Summary of Outside Director Compensation Program

Contract Categories: Human Resources - Compensation Agreements
EX-10.1 2 dlth-20240128xex10_1.htm EX-10.1 20240128 - Summary of Outside Director Compensation Program

Exhibit 10.1

DULUTH HOLDINGS INC.

OUTSIDE DIRECTOR COMPENSATION POLICY

(Effective as of January 29, 2024)



The Board of Directors (the “Board”) of Duluth Holdings Inc. (the “Company”), acting on the recommendation of the Compensation Committee of the Board (the “Compensation Committee”), has adopted this Outside Director Compensation Policy (this “Policy”) to provide each member of the Board who is not also serving as an employee of or consultant to the Company (each such member, an “Eligible Director”) the compensation described in this Policy for their Board service. This Policy is effective as of the date noted above (the “Effective Date”) and may be amended at any time in the sole discretion of the Board or the Compensation Committee. Any stock awards granted pursuant to this Policy shall be made pursuant to the Company’s 2015 Equity Incentive Plan, as amended from time to time, or any successor equity incentive plan (the “Plan”).



I.

ANNUAL CASH COMPENSATION.



An annual cash compensation amount set forth below is payable to Eligible Directors in equal quarterly installments, payable in arrears within two (2) weeks following the last day of each fiscal quarter in which the service occurred. If an Eligible Director joins the Board or a committee of the Board mid-year, the applicable annual cash compensation set forth below will be pro-rated based on days served in the fiscal quarter, with the pro-rated amount paid within two (2) weeks following the last day of the first quarter in which the Eligible Director provides the service and regular full quarterly payments thereafter.



Annual Retainers



 

 

Board Member

$50,000

 

Chair of Audit Committee

+$20,000

 

Chair of Compensation Committee

+$15,000

 

Chair of Nominating and Governance Committee

+$12,000

 

Non-chair Audit Committee member

+$10,000

 

Non-chair Compensation Committee member

+$7,000

 

Non-chair Nominating and Governance Committee member

+$7,000

 



In addition to the annual compensation amounts set forth above, Eligible Directors will be reimbursed for their expenses in connection with attendance at each meeting.




 









 

II.

ELECTION TO RECEIVE UNRESTRICTED STOCK IN LIEU OF CASH.

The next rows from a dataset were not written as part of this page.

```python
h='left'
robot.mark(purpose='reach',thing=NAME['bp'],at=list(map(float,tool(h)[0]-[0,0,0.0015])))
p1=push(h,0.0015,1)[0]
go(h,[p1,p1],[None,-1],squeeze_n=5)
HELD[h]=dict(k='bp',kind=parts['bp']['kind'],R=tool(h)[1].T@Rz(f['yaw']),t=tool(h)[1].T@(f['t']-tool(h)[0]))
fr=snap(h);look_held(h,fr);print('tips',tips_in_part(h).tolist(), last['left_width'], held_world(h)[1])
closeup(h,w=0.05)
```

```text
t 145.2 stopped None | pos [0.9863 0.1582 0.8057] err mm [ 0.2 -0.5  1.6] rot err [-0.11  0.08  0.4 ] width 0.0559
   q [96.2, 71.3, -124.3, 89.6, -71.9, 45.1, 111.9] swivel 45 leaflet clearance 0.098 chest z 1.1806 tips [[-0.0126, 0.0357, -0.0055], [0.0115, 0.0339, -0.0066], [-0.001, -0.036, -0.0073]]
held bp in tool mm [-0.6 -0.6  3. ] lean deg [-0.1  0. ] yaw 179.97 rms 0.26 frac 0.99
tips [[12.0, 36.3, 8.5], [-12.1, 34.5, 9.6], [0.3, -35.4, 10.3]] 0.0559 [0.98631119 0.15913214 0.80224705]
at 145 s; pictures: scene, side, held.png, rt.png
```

In lieu of the annual cash compensation set forth above, Eligible Directors may elect to receive unrestricted shares of the Company’s common stock under the Plan (“Shares”). The election may cover 25%, 50%, 75%, or 100% of the annual cash compensation payable to the Eligible Director for the period covered by the election.



An Eligible Director must make an election at least ten (10) days before the date of the beginning of the fiscal year to which the election period will relate. If an Eligible Director joins the Board mid-year, the election period begins on the date of the Eligible Director’s appointment to the Board and the election must be made within ten (10) business days after the date of such appointment. Any such election by a new Eligible Director will only apply beginning with the first full fiscal quarter of service following the election under this Policy; provided, however, if an Eligible Director joins the Board during the fourth fiscal quarter, such director shall make an election for the upcoming fiscal year in accordance with the schedule set forth in the first sentence of this paragraph. The grant of Shares pursuant to any such election will be automatic without further action by the Board or the Compensation Committee and effective on the first business day following the end of the quarter to which the election applies.  Any Shares granted to an Eligible Director pursuant to an election under Section II of this Policy shall be unrestricted and fully vested as of the date of grant.



The number of Shares granted to the Eligible Director will be equal to the amount of the annual cash compensation to which the election applies, divided by the Fair Market Value (as defined in the Plan) of the stock on the last trading day of the full or partial quarter included within the election period, rounded up to the nearest whole share.



III.

Annual Grant of RESTRICTED STOCK.



On the date of each annual shareholder meeting of the Company held after the Effective Date, each Eligible Director who will serve as a Board member following such shareholder meeting will be automatically, and without further action by the Board or the Compensation Committee, granted a number of shares of the Company’s common stock equal to $80,000 divided by the Fair Market Value (as defined in the Plan) as of the grant date, rounded up to the nearest whole share (the “Restricted Stock Award”). The shares subject to the Restricted Stock Award will vest in full on the earlier of the first anniversary of the date of grant, or the date of Company’s next annual shareholder meeting, subject to the Eligible Director’s continued service through such vesting date. If an Eligible Director joins the Board at a time other than effective as of the annual shareholder meeting, a Restricted Stock Award shall be granted to such Eligible Director for such first year of service, on a grant date determined by the Board, which will be pro-rated, and it will vest in full on the first anniversary of the date of grant, subject to the Eligible Director’s continued service through such vesting date.